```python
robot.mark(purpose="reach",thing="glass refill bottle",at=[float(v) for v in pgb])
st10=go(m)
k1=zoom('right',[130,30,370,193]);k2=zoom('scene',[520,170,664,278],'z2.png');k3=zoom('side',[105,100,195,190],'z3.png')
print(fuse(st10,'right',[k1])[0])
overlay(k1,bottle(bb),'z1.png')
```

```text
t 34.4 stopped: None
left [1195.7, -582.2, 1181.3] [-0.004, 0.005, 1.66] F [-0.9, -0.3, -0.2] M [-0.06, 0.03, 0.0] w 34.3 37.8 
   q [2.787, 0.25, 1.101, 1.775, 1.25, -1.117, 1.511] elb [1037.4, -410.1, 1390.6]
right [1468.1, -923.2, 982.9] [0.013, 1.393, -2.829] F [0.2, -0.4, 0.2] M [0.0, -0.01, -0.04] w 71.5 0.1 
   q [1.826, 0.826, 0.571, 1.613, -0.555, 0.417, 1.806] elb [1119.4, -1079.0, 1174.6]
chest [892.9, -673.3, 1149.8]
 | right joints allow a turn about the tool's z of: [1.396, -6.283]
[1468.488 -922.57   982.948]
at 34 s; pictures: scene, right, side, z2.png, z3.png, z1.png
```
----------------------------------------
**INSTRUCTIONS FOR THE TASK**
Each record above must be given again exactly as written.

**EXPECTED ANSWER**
```python
robot.mark(purpose="reach",thing="glass refill bottle",at=[float(v) for v in pgb])
st10=go(m)
k1=zoom('right',[130,30,370,193]);k2=zoom('scene',[520,170,664,278],'z2.png');k3=zoom('side',[105,100,195,190],'z3.png')
print(fuse(st10,'right',[k1])[0])
overlay(k1,bottle(bb),'z1.png')
```

```text
t 34.4 stopped: None
left [1195.7, -582.2, 1181.3] [-0.004, 0.005, 1.66] F [-0.9, -0.3, -0.2] M [-0.06, 0.03, 0.0] w 34.3 37.8 
   q [2.787, 0.25, 1.101, 1.775, 1.25, -1.117, 1.511] elb [1037.4, -410.1, 1390.6]
right [1468.1, -923.2, 982.9] [0.013, 1.393, -2.829] F [0.2, -0.4, 0.2] M [0.0, -0.01, -0.04] w 71.5 0.1 
   q [1.826, 0.826, 0.571, 1.613, -0.555, 0.417, 1.806] elb [1119.4, -1079.0, 1174.6]
chest [892.9, -673.3, 1149.8]
 | right joints allow a turn about the tool's z of: [1.396, -6.283]
[1468.488 -922.57   982.948]
at 34 s; pictures: scene, right, side, z2.png, z3.png, z1.png
```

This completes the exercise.